Third, in the tomato experiment, we observed a significant negative correlation of AMF root colonization and extraradical hyphal length with nirK, a gene directly being involved in the production of N2O, and a positive correlation of AMF root colonization with nosZ, a main gene consuming N2O and reducing it to N2. It has been shown that a relative reduction in denitrifying organisms containing the nosZ gene can lead to enhanced N2O emissions (Philippot et al., 2011). There was a positive correlation of most AMF structures with the nosZ/(nirS+nirK) gene ratio (Supplementary Table S5), indicating a relative increase in organisms containing nosZ with increased AMF abundance. Hence, these observations suggest that the presence of AMF is linked to changes in the denitrifier community composition. The absence of a relationship of AMF structures to 16S rRNA implies that the total bacterial community size was not affected by the presence or absence of AMF, providing further support to our notion that AMF change the denitrifier community composition.

The increased CO2 emissions in the M treatments confirm other studies (Grimoldi et al., 2006; Nottingham et al., 2010; Cheng et al., 2012) showing that AMF enhance CO2 emissions from soil and suggest that C cycling was modified by AMF (Drigo et al., 2010). AMF-induced shifts in C allocation into the soil can modify soil bacterial community composition (Toljander et al., 2007) and could also provide an explanation for the observed changes in the denitrifying communities, as suggested by Veresoglou et al. (2012b). Moreover, AMF were reported to reduce C exudation from roots (Graham et al., 1981) and to exudate C from their hyphae (Hooker et al., 2007), suggesting that AMF enhance C transport into the bulk soil, where denitrifiers are less abundant and N2 is the dominant denitrification endproduct (Cheneby et al., 2004). Our observation that the abundance of the nosZ gene increased with AMF abundance supports this.

There is increasing evidence that many fungi are capable of denitrification and act as potentially significant sources of N2O as they appear to lack a nitrous oxide reductase (Shoun et al., 1992; Prendergast-Miller et al., 2011). These studies have focused on ascomycete and basidiomycete species. Glomeromycota form a distinct linage (Schüssler et al., 2001) and direct assessment of any role in denitrification has not been performed. However, our results suggest that this group does not denitrify perhaps explaining why AMF root colonization is often reduced under waterlogged conditions (e.g. Mendoza et al., 2005; Ipsilantis and Sylvia, 2007).

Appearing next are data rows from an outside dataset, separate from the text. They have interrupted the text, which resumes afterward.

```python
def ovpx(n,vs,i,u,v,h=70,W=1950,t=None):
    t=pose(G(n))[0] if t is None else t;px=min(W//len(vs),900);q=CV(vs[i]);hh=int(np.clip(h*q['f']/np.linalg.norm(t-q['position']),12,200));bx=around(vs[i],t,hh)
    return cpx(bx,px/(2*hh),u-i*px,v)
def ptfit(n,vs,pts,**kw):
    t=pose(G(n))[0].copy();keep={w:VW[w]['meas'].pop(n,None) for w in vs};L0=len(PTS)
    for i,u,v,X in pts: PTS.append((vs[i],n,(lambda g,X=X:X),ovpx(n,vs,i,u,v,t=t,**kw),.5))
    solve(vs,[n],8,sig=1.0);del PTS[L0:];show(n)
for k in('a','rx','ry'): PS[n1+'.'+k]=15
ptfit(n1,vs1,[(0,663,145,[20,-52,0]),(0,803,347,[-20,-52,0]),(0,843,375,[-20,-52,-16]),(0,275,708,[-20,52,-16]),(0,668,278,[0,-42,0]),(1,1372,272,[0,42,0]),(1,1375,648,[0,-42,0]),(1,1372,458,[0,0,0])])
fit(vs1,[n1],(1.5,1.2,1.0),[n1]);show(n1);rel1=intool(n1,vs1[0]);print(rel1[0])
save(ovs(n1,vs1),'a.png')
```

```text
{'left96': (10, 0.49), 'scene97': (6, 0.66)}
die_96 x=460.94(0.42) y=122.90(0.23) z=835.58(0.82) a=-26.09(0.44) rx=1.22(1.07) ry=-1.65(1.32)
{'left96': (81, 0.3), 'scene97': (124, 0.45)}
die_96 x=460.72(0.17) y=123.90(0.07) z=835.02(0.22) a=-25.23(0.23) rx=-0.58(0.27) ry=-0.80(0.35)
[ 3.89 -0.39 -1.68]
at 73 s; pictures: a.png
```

In order to further understand which factors contributed to N2O production, we performed a multiple regression. Our analysis revealed that microbial biomass C and N contents together with nirK abundance were the strongest predictors of N2O emissions for the tomato experiment, suggesting that the reduced N2O emissions were caused by AMF-induced changes in soil microbial biomass and community composition.

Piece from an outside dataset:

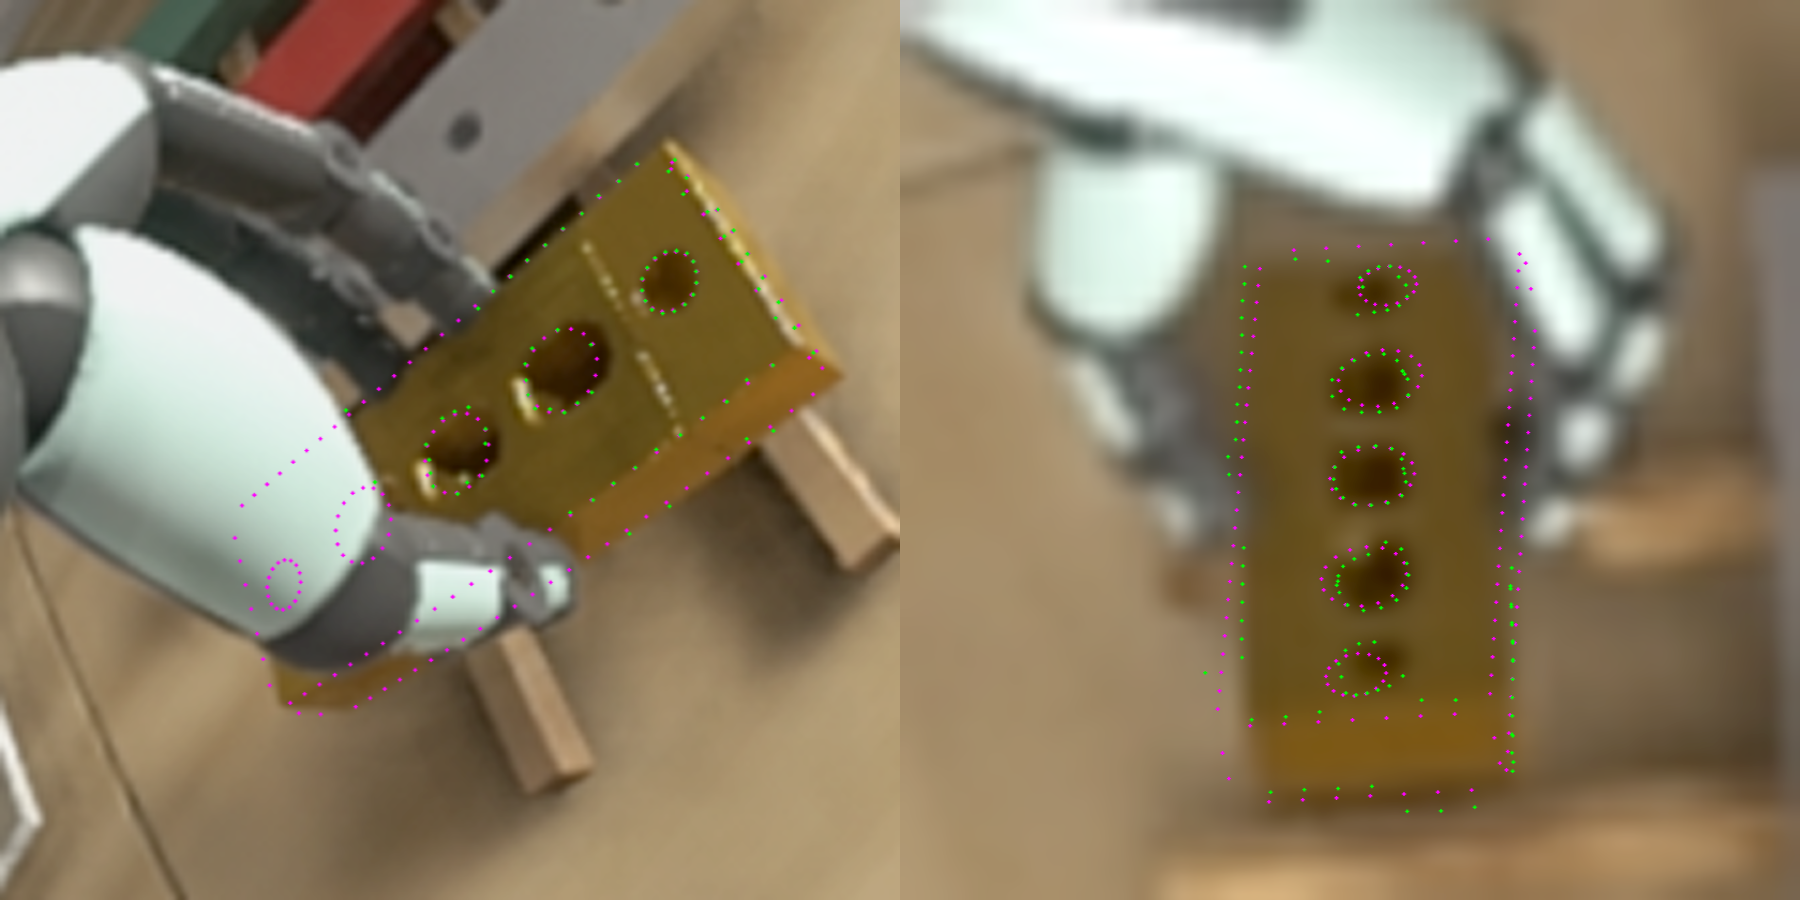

In conclusion, the results presented here demonstrate that the AMF symbiosis can reduce N2O emissions from soil. Denitrification and related N2O emissions are governed by complex interactions of various entangled factors. Also, the effects exerted by the AMF symbiosis on ecosystem processes are the result of complex interactions between fungus and plant. Disentangling these interactions and showing a direct cause–effect relationship is a challenging task that warrants further investigations. We show a hitherto unknown involvement of the AMF symbiosis in the reduction of N2O emissions. Our results give a starting point for further investigations that should focus on the detailed mechanistic pathways by which the presence of AMF influences denitrifying communities and N2O emissions.

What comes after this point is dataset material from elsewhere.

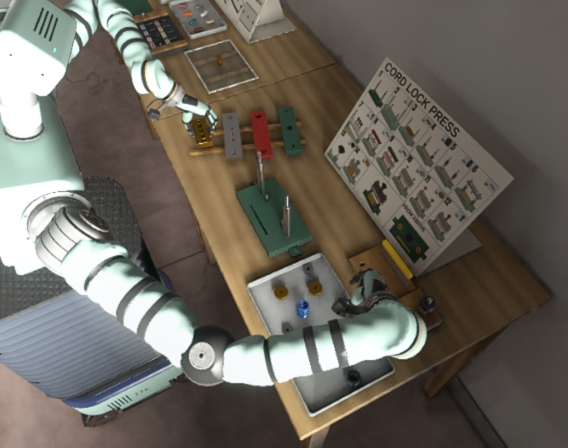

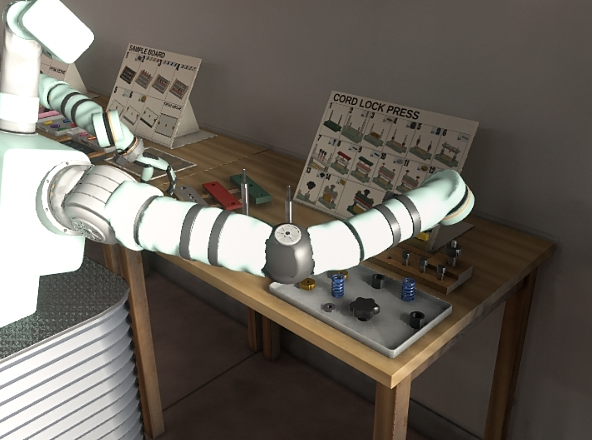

The abundance of AMF in soil depends on soil nutrient availability and declines with fertilization and intensive land use (Helgason et al., 1998; Egerton-Warburton and Allen, 2000; Oehl et al., 2004). The results obtained here suggest that a reduction of AMF abundance by intensive agricultural management and high fertilizer additions may initiate a cascade of below-ground interactions that further enhance N2O emission from soil with potential negative consequences for the ozone layer and the earth’s climate.